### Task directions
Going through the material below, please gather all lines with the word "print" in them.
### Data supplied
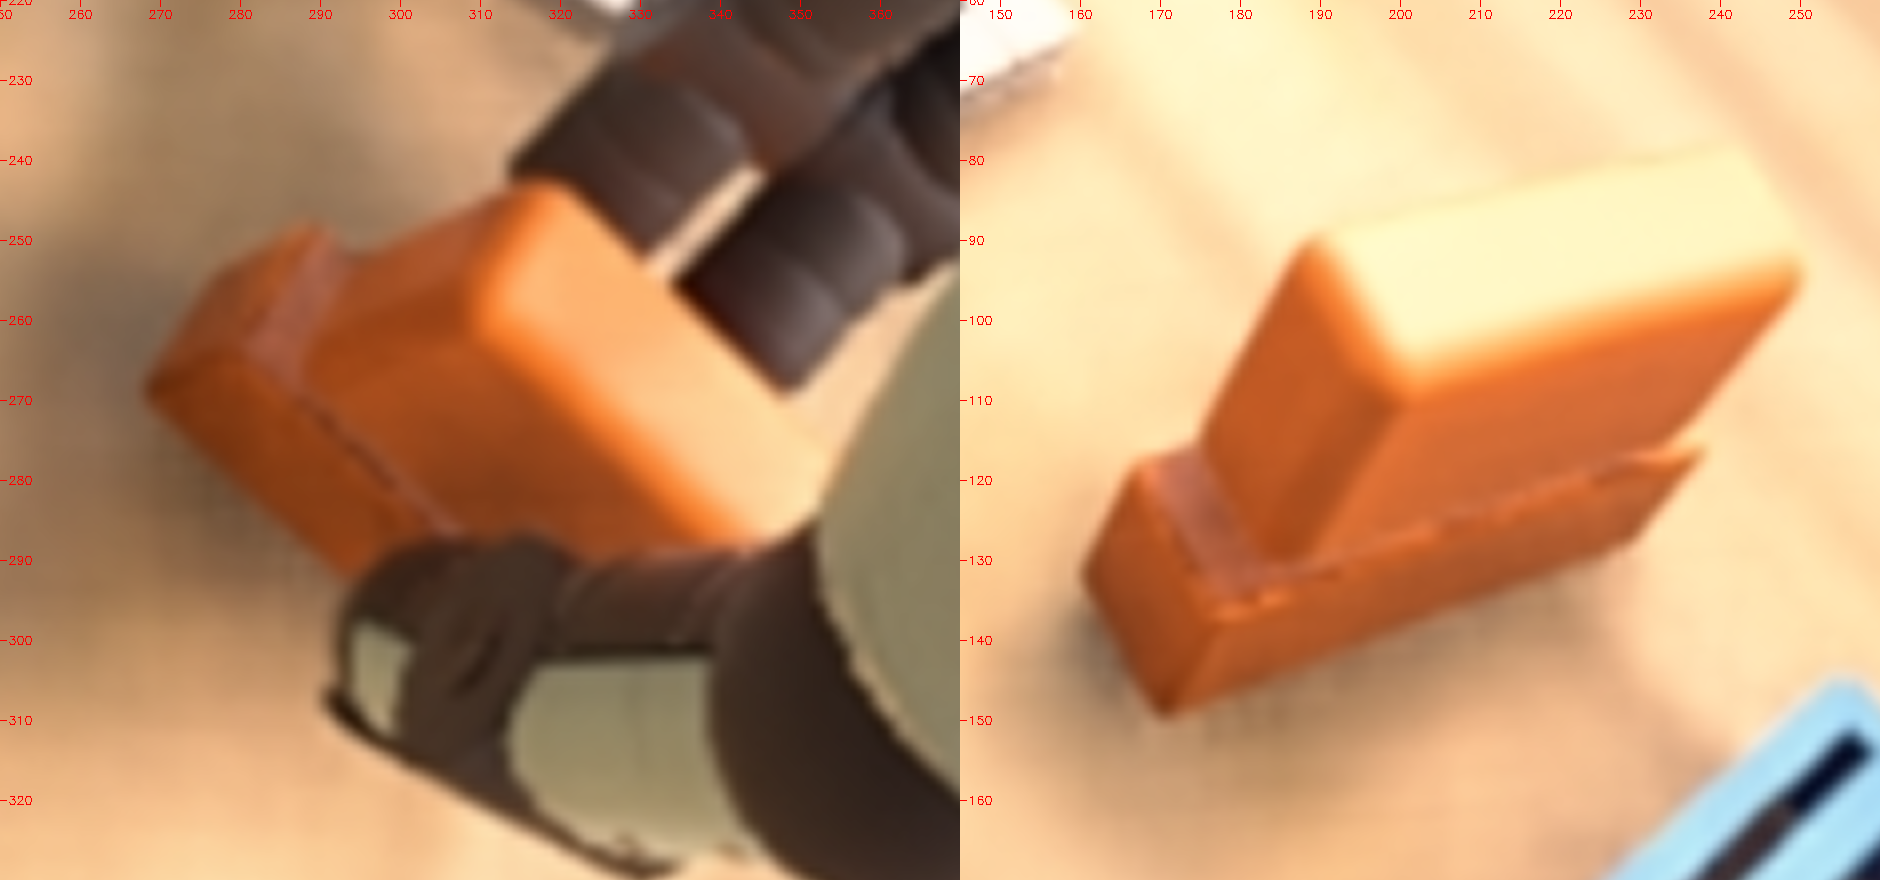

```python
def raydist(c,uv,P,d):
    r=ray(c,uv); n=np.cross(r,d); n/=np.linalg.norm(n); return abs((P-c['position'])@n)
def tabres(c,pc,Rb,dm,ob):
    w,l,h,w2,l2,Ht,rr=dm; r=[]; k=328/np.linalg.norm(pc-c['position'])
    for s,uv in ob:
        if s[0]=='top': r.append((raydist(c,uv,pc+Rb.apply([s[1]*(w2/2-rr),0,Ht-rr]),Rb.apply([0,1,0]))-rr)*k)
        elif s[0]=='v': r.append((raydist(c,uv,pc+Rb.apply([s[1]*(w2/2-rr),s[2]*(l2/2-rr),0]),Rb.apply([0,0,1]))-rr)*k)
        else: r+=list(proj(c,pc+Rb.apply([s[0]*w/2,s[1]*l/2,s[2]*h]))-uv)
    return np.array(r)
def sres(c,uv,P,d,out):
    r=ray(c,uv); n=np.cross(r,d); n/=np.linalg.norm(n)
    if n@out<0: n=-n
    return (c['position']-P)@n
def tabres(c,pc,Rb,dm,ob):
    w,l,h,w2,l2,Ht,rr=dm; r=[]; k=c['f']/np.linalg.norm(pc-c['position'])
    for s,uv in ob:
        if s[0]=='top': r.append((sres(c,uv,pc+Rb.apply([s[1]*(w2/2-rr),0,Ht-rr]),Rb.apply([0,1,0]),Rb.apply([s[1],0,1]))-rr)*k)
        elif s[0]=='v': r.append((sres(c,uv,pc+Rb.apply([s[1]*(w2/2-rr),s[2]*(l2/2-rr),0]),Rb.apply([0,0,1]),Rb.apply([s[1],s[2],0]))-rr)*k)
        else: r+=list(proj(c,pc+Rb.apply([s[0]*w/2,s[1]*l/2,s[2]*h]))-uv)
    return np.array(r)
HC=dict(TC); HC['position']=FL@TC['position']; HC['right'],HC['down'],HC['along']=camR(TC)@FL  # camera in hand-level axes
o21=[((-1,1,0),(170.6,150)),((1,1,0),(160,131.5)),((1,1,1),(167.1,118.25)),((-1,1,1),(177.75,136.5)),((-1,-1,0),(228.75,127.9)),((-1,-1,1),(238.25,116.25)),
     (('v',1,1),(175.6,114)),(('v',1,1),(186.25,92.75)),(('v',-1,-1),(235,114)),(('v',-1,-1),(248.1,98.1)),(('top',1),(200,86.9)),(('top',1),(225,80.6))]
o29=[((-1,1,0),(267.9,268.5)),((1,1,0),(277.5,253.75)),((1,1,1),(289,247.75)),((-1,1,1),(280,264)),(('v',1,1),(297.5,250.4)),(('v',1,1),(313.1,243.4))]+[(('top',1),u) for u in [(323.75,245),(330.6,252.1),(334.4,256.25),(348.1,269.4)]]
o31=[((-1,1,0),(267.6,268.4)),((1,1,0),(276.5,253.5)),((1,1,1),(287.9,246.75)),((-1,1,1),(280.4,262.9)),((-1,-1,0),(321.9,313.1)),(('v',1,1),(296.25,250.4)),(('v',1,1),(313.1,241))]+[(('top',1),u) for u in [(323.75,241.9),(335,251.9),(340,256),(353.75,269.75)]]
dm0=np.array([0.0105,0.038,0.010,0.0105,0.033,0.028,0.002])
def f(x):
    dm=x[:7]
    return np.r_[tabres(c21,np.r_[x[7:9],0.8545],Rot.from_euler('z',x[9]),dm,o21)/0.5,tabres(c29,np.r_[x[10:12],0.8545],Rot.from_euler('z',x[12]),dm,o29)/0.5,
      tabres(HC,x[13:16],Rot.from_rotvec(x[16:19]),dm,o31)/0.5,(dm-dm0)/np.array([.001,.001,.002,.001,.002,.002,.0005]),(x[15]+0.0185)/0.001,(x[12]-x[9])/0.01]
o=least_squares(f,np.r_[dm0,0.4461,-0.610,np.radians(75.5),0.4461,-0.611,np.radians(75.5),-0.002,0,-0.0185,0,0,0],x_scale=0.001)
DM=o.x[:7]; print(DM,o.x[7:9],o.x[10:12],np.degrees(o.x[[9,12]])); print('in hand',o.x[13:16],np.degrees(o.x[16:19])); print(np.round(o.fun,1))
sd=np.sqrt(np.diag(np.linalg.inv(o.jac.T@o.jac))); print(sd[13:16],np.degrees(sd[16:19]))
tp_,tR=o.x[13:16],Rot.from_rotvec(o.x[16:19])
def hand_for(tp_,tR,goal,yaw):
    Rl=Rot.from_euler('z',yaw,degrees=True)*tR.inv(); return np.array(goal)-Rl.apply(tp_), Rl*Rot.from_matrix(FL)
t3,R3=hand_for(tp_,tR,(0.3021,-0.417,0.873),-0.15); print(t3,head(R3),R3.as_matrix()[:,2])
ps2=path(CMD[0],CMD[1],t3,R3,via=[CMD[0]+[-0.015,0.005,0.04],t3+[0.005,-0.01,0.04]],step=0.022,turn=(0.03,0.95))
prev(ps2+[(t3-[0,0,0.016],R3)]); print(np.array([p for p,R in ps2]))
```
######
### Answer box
DM=o.x[:7]; print(DM,o.x[7:9],o.x[10:12],np.degrees(o.x[[9,12]])); print('in hand',o.x[13:16],np.degrees(o.x[16:19])); print(np.round(o.fun,1))
sd=np.sqrt(np.diag(np.linalg.inv(o.jac.T@o.jac))); print(sd[13:16],np.degrees(sd[16:19]))
t3,R3=hand_for(tp_,tR,(0.3021,-0.417,0.873),-0.15); print(t3,head(R3),R3.as_matrix()[:,2])
prev(ps2+[(t3-[0,0,0.016],R3)]); print(np.array([p for p,R in ps2]))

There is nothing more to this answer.